Decisión trascendental que remarca el choque de posiciones en el seno de la Iglesia. Por un lado, Pio XI no justifica el “asesinato directo del inocente” aunque comprometa la vida de la madre (Encíclica sobre el matrimonio cristino). Y en Carta a la Sociedad Católica de Comadronas, escribe Pío XII: El feto “recibe el derecho a la vida directamente de Dios. Por consiguiente, no existe hombre, ni autoridad humana, ni ciencia, ni indicación médica, eugenética, social, económica o moral que (permita disponer de la vida) de un inocente”. Por otro lado, el Catecismo Católico prohíbe matar a un inocente, pues la vida humana es sagrada, creación divina. Pero admite excepciones como la de la legítima defensa.
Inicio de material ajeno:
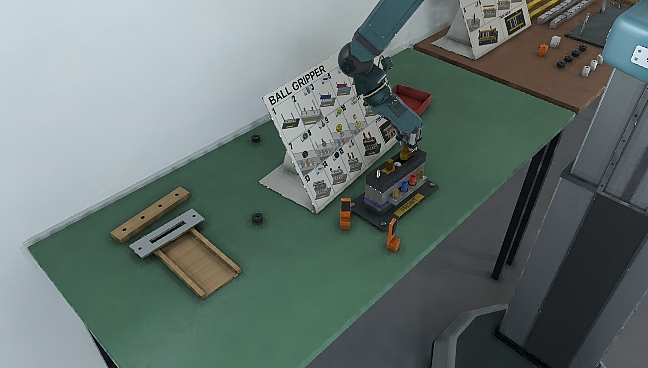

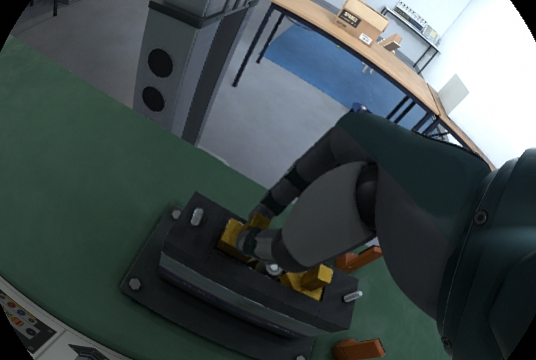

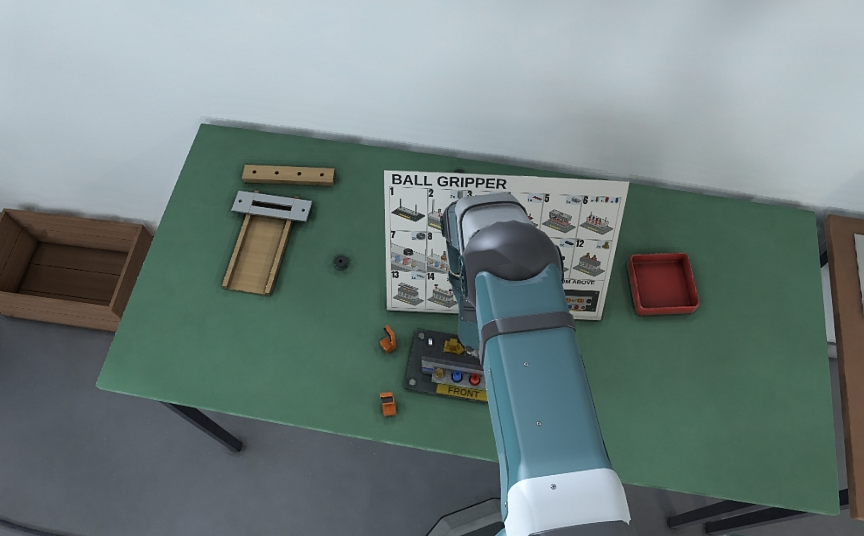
Ya en este espacio citábamos el Artículo 2264 que consagra el amor a sí mismo como principio esencial de la moralidad, de donde se desprende el legítimo derecho de hacer respetar la vida propia. No es homicida el que por defender su vida se ve obligado a eliminar a su agresor. El Código de Derecho Canónico señala atenuantes para la persona que así actúa, si movida por el miedo o por necesidad o para evitar un perjuicio grave. No es la vida un absoluto que peda resolverse en blanco o negro. Para el caso del aborto, sólo cuenta la conciencia de la mujer.
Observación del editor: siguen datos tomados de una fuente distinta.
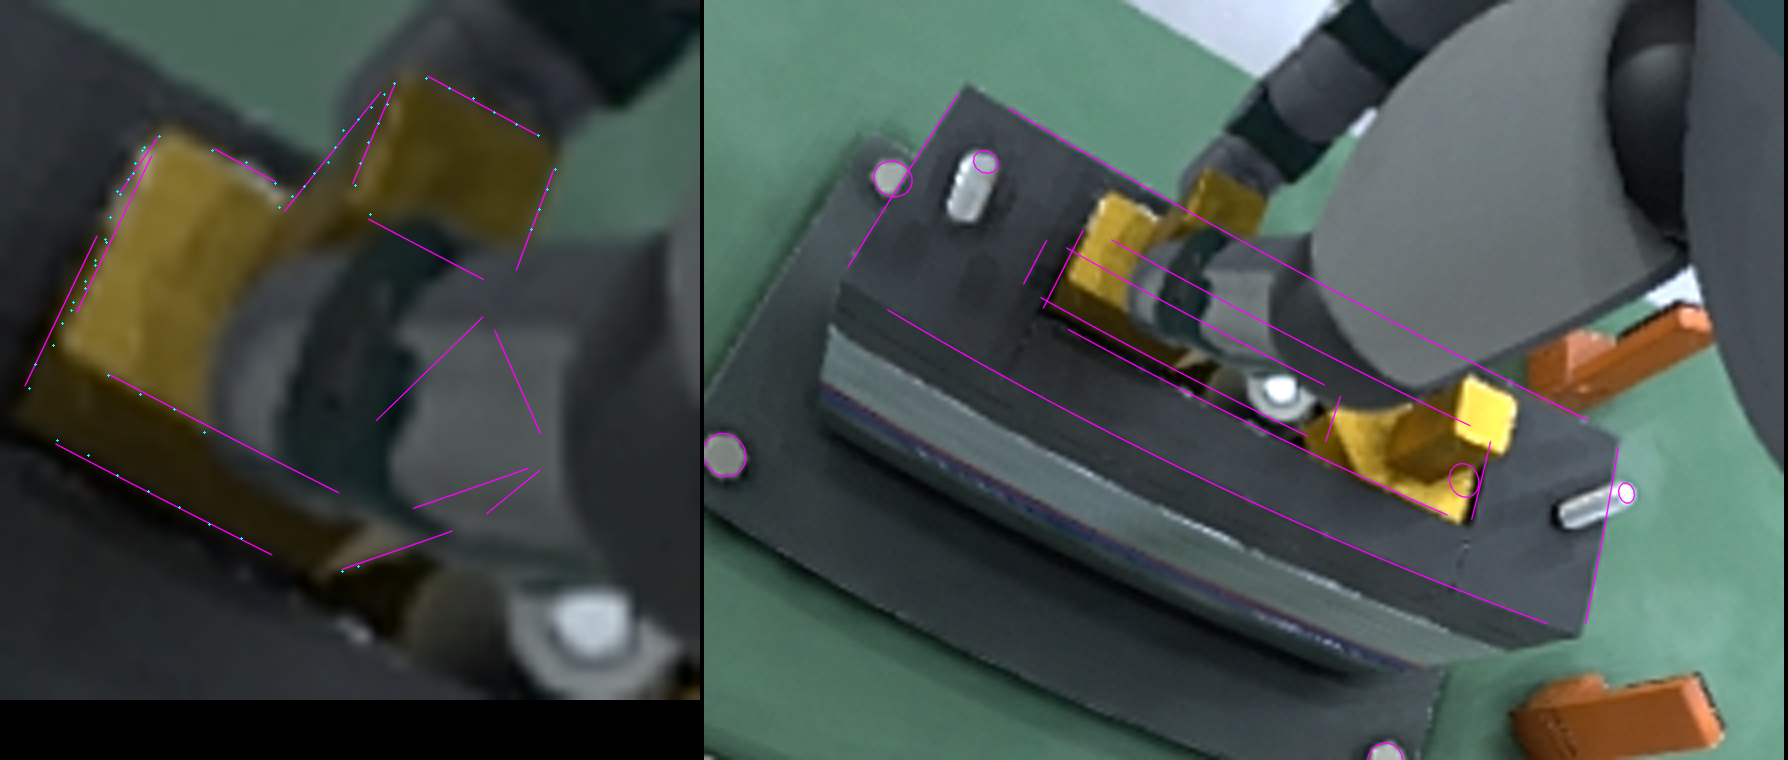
La moral privada del aborto cobra dimensión social y de salud pública. De allí la importancia de la controversia ideológica. Manifestaciones al canto, el irresponsable recurso al aborto como medio de control natal. O, en el extremo opuesto, el sabotaje al aborto terapéutico que se resuelve en práctica clandestina y es causa de muerte de miles de mujeres acorraladas por la pobreza y la violencia. En el trasfondo, el pugilato entre posiciones encontradas a las cuales no escapa la Iglesia. Bien haría ella en reconocerlo, si aspira a sobrevivir como institución espiritual para un mundo de carne y hueso.